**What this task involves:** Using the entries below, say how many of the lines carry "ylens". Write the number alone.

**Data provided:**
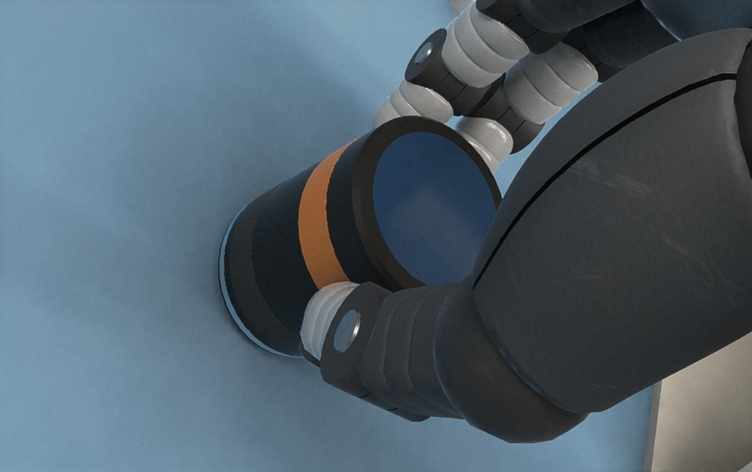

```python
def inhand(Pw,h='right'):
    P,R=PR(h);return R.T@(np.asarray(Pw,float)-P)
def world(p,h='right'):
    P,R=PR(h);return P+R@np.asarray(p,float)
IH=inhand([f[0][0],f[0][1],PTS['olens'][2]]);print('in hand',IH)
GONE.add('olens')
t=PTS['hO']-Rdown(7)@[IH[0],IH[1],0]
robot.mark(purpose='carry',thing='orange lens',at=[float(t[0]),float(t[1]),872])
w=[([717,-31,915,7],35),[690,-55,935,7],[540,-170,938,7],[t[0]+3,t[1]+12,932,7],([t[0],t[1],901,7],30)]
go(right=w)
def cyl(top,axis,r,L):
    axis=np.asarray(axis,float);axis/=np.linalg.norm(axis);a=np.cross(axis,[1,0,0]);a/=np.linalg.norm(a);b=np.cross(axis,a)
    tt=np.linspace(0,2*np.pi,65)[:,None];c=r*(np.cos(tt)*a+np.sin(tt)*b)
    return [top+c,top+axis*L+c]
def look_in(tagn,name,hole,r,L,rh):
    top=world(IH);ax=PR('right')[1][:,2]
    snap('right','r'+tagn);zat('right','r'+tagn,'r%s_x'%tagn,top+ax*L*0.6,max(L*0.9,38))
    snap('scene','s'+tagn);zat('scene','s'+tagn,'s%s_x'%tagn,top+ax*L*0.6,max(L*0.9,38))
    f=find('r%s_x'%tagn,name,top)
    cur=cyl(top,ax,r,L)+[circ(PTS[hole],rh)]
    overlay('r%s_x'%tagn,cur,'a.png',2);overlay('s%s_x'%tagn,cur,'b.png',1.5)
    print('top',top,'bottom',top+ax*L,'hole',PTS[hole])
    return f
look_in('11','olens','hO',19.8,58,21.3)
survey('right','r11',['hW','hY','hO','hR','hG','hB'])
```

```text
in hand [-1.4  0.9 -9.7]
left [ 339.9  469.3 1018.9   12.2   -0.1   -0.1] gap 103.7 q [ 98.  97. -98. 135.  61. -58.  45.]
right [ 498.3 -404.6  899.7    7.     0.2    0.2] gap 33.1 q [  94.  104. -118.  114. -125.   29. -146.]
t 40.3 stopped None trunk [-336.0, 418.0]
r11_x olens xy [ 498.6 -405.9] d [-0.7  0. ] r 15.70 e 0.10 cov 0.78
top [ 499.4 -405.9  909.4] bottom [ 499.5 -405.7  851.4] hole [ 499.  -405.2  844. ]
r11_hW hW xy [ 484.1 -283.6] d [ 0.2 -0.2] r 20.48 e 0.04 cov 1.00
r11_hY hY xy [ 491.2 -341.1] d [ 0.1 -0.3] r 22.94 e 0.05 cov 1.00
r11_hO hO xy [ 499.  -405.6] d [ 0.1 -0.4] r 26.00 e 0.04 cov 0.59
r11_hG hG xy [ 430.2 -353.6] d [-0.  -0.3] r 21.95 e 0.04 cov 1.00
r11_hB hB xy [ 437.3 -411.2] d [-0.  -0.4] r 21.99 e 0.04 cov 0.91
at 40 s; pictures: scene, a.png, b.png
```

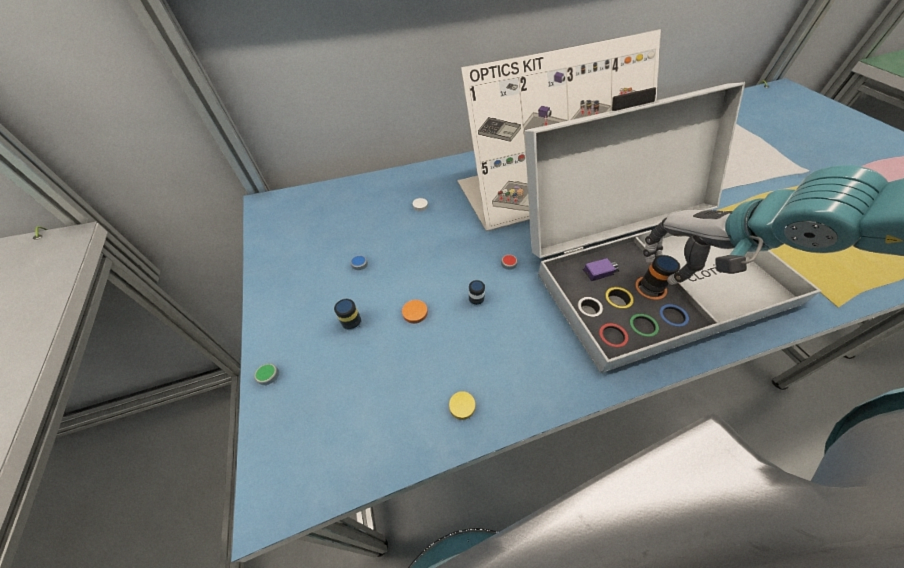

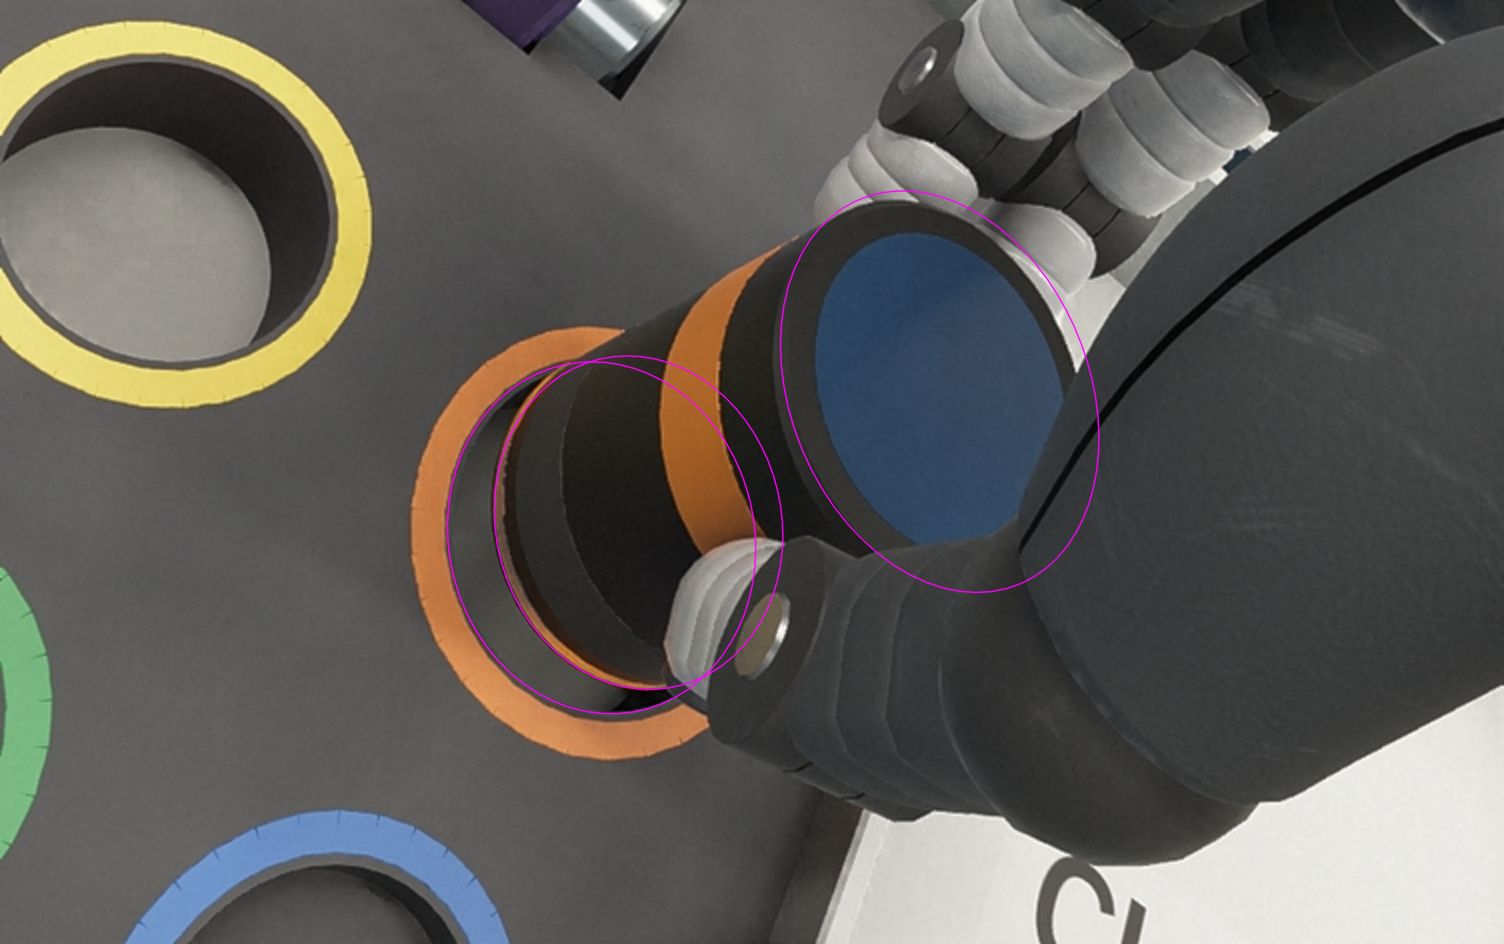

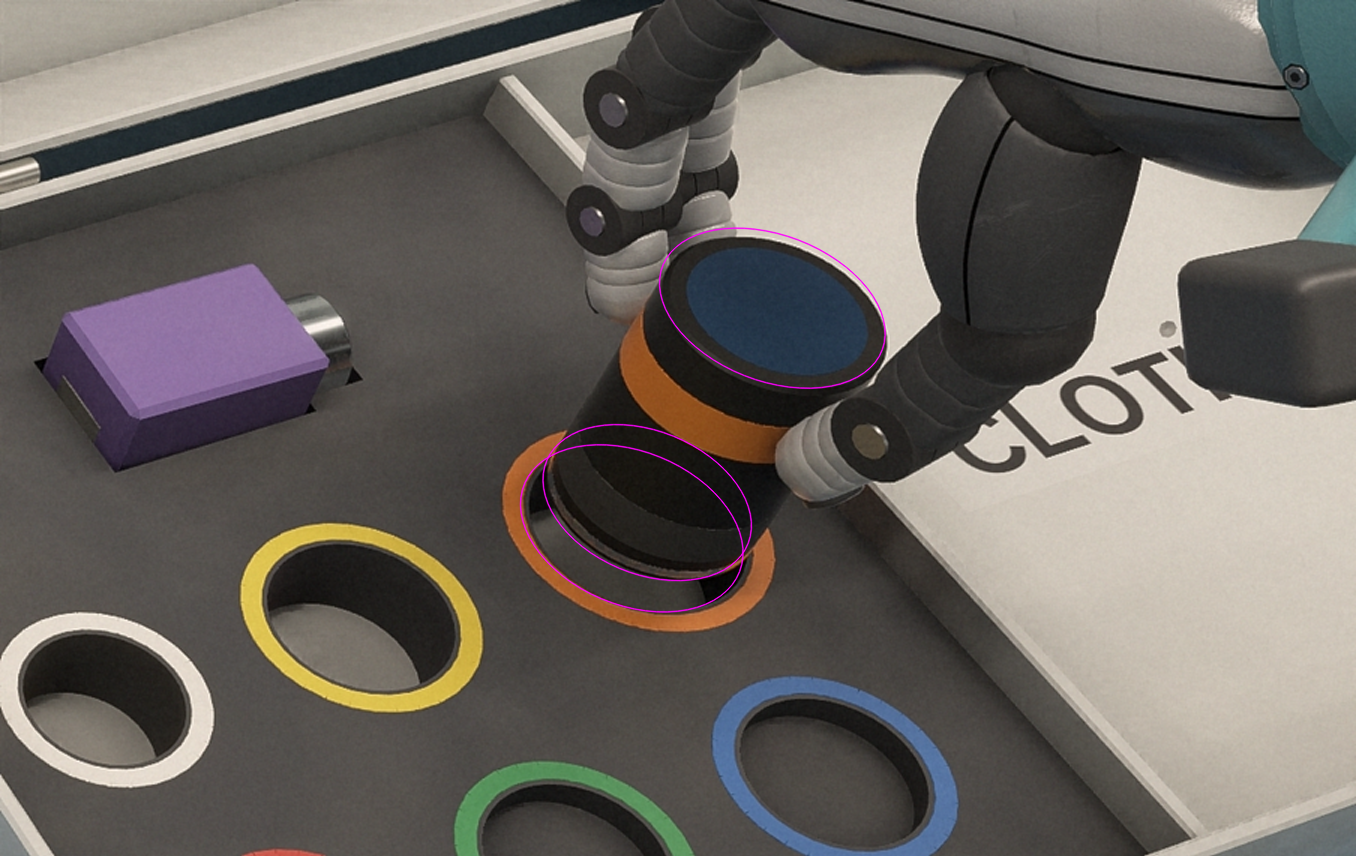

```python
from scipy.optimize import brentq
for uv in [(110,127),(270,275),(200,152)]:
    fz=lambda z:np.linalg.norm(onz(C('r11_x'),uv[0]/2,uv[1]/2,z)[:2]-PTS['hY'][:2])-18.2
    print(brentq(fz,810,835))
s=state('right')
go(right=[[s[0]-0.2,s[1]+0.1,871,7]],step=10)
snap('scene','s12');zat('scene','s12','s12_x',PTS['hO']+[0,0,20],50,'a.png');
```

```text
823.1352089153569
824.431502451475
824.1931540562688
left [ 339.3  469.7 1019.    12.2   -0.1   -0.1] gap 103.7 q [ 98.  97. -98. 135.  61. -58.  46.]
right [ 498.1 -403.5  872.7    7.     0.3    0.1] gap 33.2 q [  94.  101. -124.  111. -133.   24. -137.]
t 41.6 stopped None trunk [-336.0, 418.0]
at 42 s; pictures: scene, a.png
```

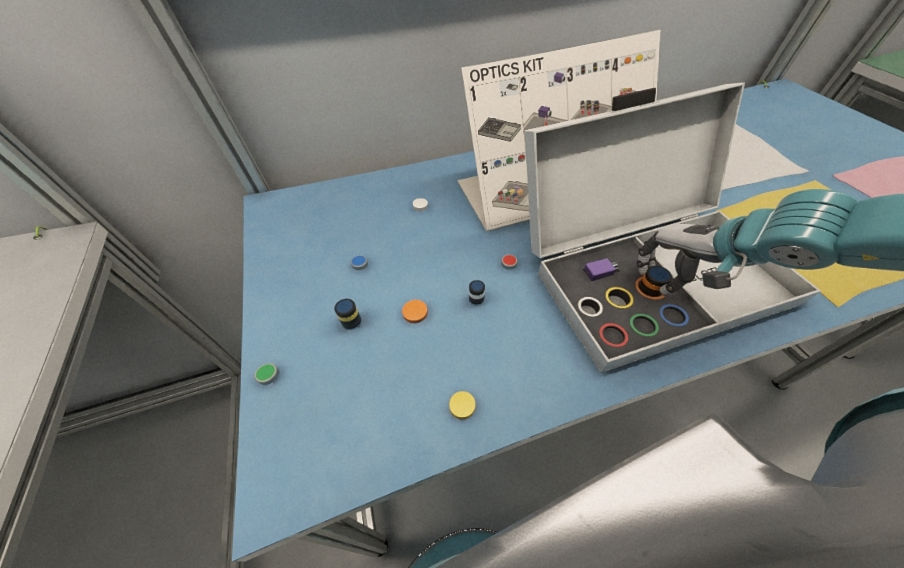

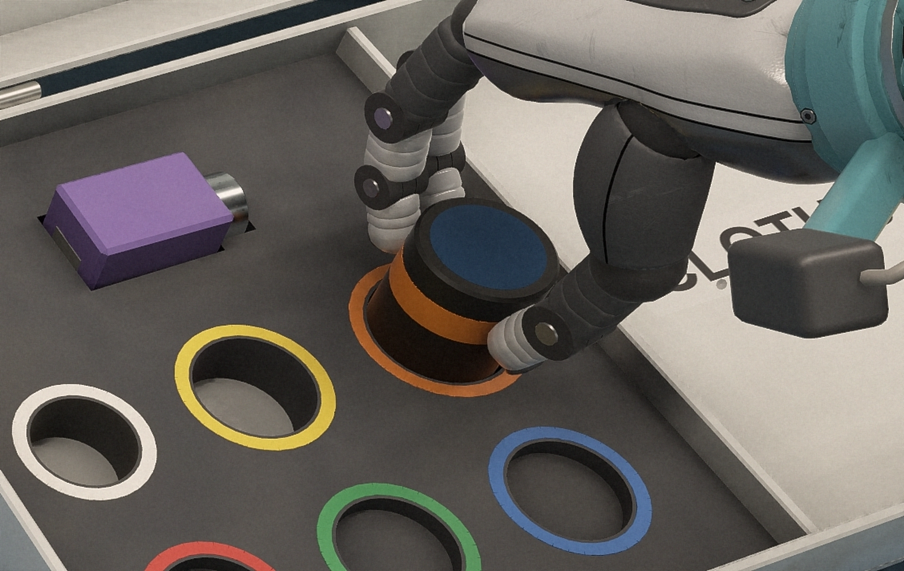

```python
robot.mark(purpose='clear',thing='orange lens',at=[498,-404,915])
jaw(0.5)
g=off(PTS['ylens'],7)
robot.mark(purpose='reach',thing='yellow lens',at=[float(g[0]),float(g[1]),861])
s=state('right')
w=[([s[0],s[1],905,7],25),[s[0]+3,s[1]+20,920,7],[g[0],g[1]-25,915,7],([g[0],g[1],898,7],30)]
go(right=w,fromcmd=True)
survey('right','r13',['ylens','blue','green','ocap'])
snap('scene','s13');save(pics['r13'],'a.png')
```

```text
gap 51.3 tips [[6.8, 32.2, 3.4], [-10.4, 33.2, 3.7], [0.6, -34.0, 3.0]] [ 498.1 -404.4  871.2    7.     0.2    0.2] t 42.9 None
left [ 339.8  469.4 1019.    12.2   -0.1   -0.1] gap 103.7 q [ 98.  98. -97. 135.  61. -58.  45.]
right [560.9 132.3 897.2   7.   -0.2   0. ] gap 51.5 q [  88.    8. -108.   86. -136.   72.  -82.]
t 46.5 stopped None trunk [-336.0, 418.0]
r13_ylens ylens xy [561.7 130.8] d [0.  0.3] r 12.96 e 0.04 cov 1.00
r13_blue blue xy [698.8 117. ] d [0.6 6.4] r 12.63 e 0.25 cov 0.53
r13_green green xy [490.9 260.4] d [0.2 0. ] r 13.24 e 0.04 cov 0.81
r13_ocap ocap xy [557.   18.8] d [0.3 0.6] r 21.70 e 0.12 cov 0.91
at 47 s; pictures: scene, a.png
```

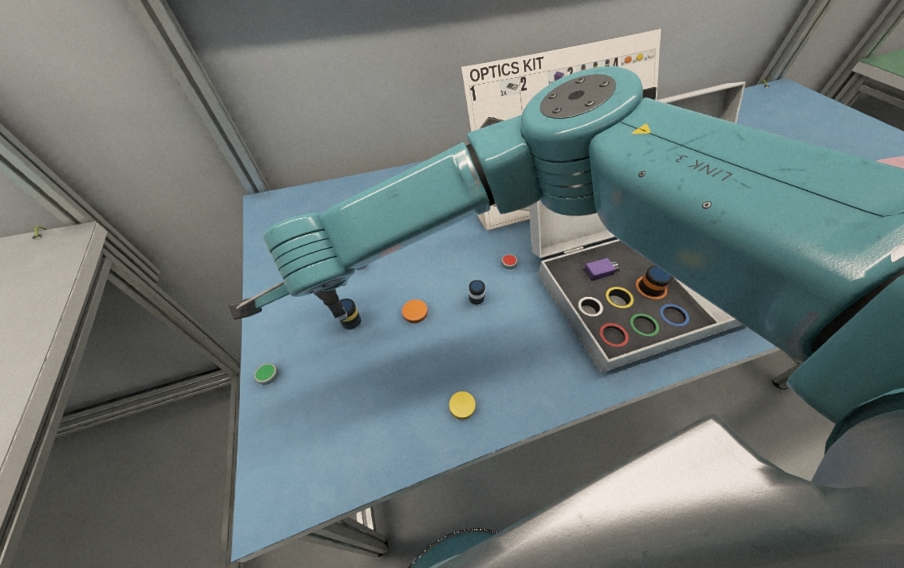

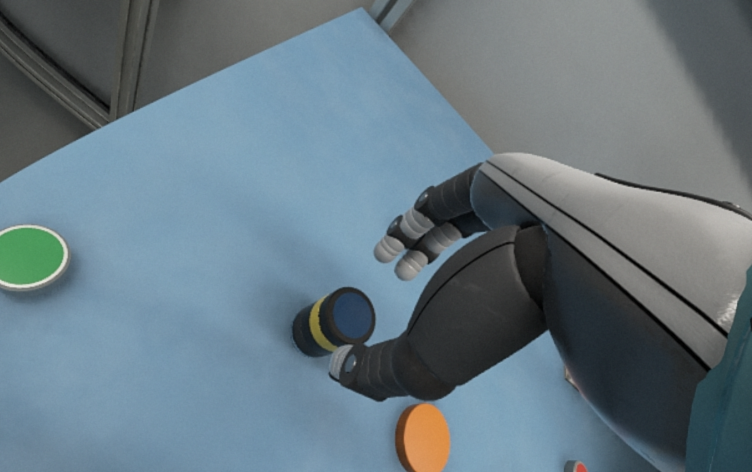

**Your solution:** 3